NIST Will Lead the Way
The consortium will be housed within the National Institute for Standards and Technology’s (NIST), U.S. AI Safety Institute (USAISI) and will work on developing protocols and guidelines for red teaming, capability evaluations, risk management, safety and security and watermarking synthetic content to ensure people know if they’re looking at or listening to something created by AI.
“AI is moving the world into very new territory,” Laurie Locascio, undersecretary of Commerce for standards and technology and NIST director, said during a press briefing announcing the consortium. “Like every new technology, or every new application of technology, we need to know how to measure its capabilities, its limitations, its impacts.”

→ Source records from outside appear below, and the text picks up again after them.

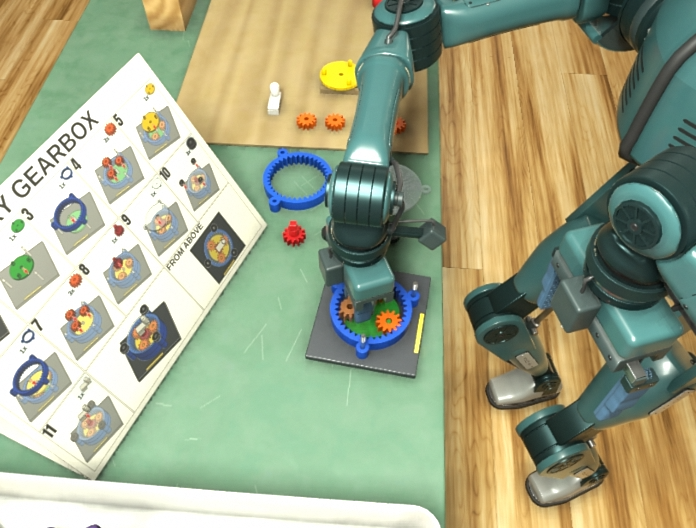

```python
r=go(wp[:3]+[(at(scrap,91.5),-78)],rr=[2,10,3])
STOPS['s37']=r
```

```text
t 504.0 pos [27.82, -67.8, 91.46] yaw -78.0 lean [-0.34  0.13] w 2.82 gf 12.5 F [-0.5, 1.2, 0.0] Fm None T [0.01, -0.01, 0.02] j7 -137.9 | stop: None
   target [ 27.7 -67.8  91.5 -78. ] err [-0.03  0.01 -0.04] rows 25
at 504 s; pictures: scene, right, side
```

The development of generative AI, machine learning and large-language models (LLMs) has accelerated rapidly over the past year, bringing with it the promise of huge benefits in every sector of society, from science and health care to business and education. At the same time, there are ongoing concerns about the use of the technology by global adversaries, malicious cybercriminals and groups sowing disinformation, particularly during the presidential election year.
Enderle said the pattern of security trailing innovation in the IT industry isn’t new, but this time there’s a hitch.

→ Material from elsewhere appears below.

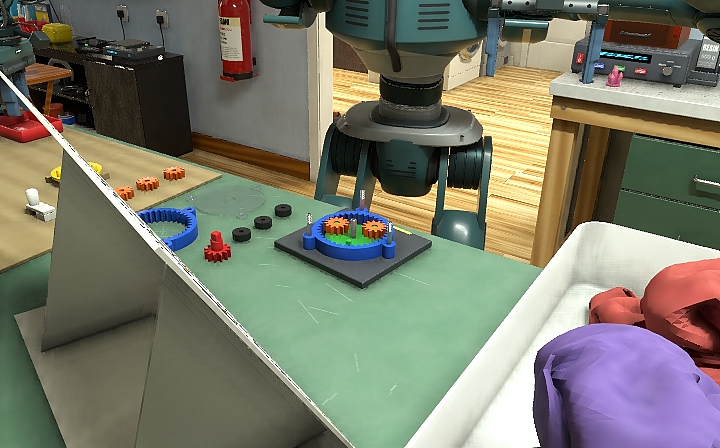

“[Security] is substantially behind, which isn’t unusual when it comes to a new technology,” he said. “The issue is that AI is moving so quickly there is some risk this will never be able to catch up.”
Government-Wide Involvement
The White House is pushing a whole-of-government approach to addressing the safety and security of AI, enlisting agencies ranging from the Cybersecurity and Infrastructure Security Agency (CISA) and NIST to Commerce, Defense, Justice, Homeland Security and other departments.

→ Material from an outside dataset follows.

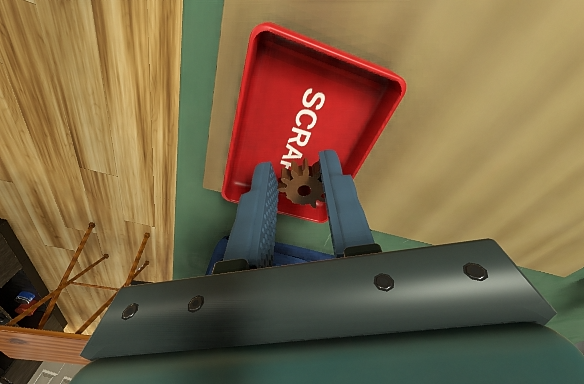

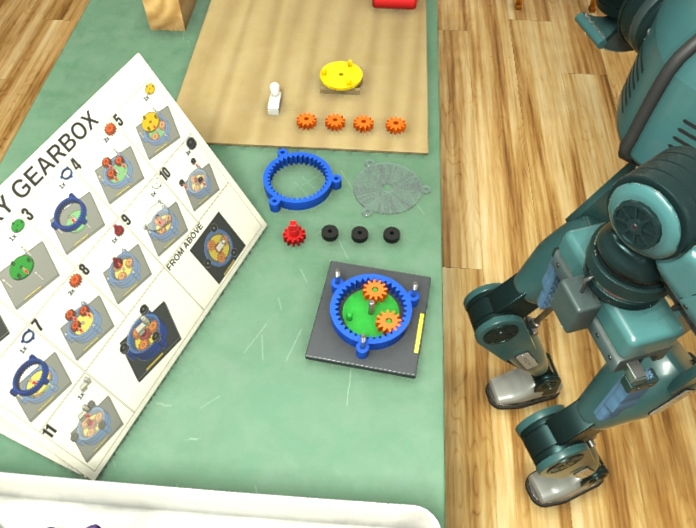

For example, as part of Biden’s executive order, companies like OpenAI and Google that create and train LLMs will have to notify the federal government about their work and related safety test results, while Jessica Rosenworcel, chair of the Federal Communications Commission, last week talked about a plan to make illegal unsolicited robocalls that use generative AI-based voice cloning technology aimed at consumers.
While the government is putting pieces in place where it can, it also is pulling in the entities from outside the government to participate.
“To keep pace with AI, we have to move fast and make sure everyone – from the government to the private sector to academia – is rowing in the same direction,” White House Deputy Chief of Staff Bruce Reed said in a statement.
The Private Sector Steps Up
That work has been underway since last year, when Amazon, Google, Meta, Microsoft and startups OpenAI, Anthropic and Inflection agreed to ensure that their products are safe before releasing them. More recently, Meta this week said it will begin identifying and labeling AI-generated content on Facebook, Instagram and Threads.
“As the difference between human and synthetic content gets blurred, people want to know where the boundary lies,” Nick Clegg, president of global affairs at Meta, wrote in a blog post. “People are often coming across AI-generated content for the first time and our users have told us they appreciate transparency around this new technology.”
Meanwhile, OpenAI said it is updating its text-to-image generator, DALL-E3, to include specifications from the Coalition for Content Provenance and Authenticity (C2PA) that will ensure that all images generated by DALL-E3 or ChatGPT will include a watermark to identify them as AI-generated.
Among the other established IT companies in the consortium are IBM, Cisco, Intel, Adobe, Amazon, AMD, Hewlett Packard Enterprise and Salesforce. There also are AI companies like Credo AI, SaferAI, Hypergame AI and EqualAI, and cybersecurity vendors and industry groups including CrowdStrike, the Center for AI Safety and the Cyber Risk Institute.